1. a long plate-shaped base including an oxygen ion conductive solid electrolyte layer;
   a gas flow part to be measured formed from one end in the longitudinal direction of the base part;
   an inner main pump electrode disposed on the inner surface of the gas flow section to be measured;
   a porous material coating layer that covers at least an electrode end portion of the inner main pump electrode on the side closer to the one end portion in the longitudinal direction of the base portion;
   a measurement electrode disposed on the inner surface of the gas flow section to be measured at a position farther from the one end in the longitudinal direction of the base than the inner main pump electrode;
   A sensor element that detects a gas to be measured in a gas to be measured.
2. The sensor element according to claim 1, wherein the porous coating layer covers an area of 3% or more of the inner main pump electrode.
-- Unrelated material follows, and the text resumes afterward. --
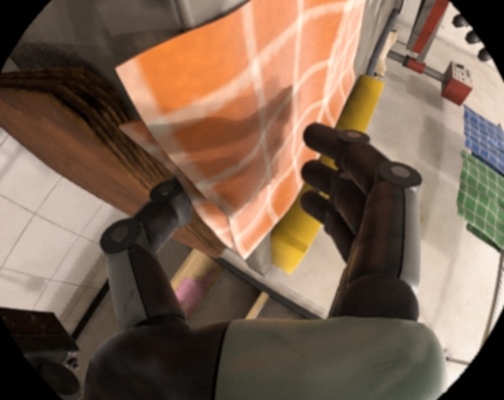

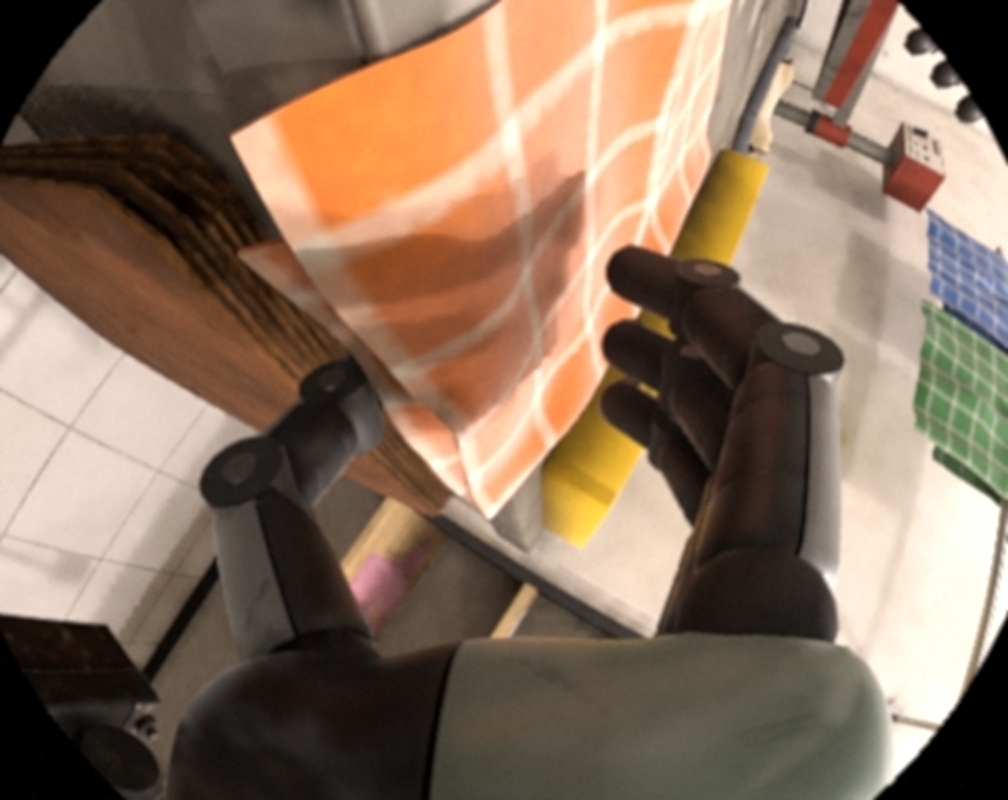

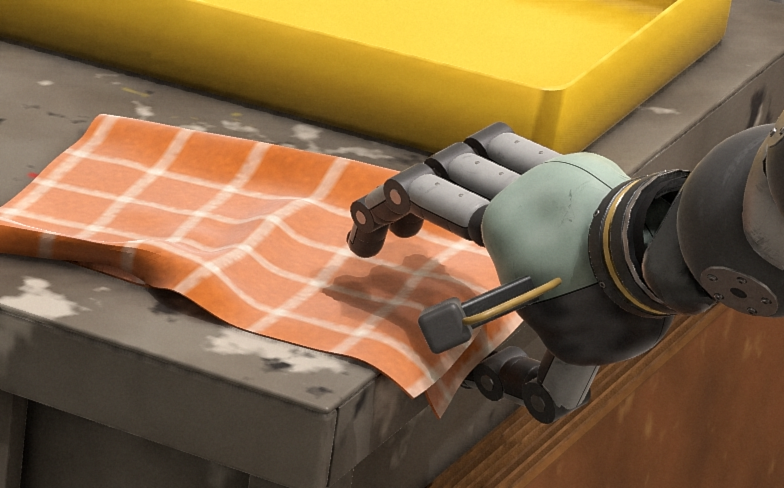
3. The sensor element according to claim 1, wherein an oxygen diffusion coefficient in the porous body coating layer is 1×10 ⁻⁶ m ² /s or less in at least a portion of the porous body coating layer.
4. The sensor element according to claim 1, wherein the porous body coating layer has a thickness of 1 μm or more.
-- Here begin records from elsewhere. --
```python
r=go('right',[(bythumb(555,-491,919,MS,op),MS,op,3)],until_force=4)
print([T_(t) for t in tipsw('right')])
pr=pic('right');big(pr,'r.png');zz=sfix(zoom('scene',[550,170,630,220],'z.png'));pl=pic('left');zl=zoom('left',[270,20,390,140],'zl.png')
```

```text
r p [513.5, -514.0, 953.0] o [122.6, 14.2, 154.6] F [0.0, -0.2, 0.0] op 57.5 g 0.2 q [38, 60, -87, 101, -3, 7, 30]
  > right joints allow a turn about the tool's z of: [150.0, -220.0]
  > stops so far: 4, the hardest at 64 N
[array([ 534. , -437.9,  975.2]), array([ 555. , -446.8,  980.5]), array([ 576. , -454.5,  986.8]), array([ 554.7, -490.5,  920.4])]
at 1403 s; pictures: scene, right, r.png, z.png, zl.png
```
5. The sensor element according to claim 1, wherein the oxygen diffusion coefficient in the porous coating layer changes in the longitudinal direction of the base portion.
6. The sensor element according to claim 1, wherein the oxygen diffusion coefficient in the porous coating layer increases stepwise or continuously from a side closer to the one end in the longitudinal direction of the base body toward a side farther from the one end.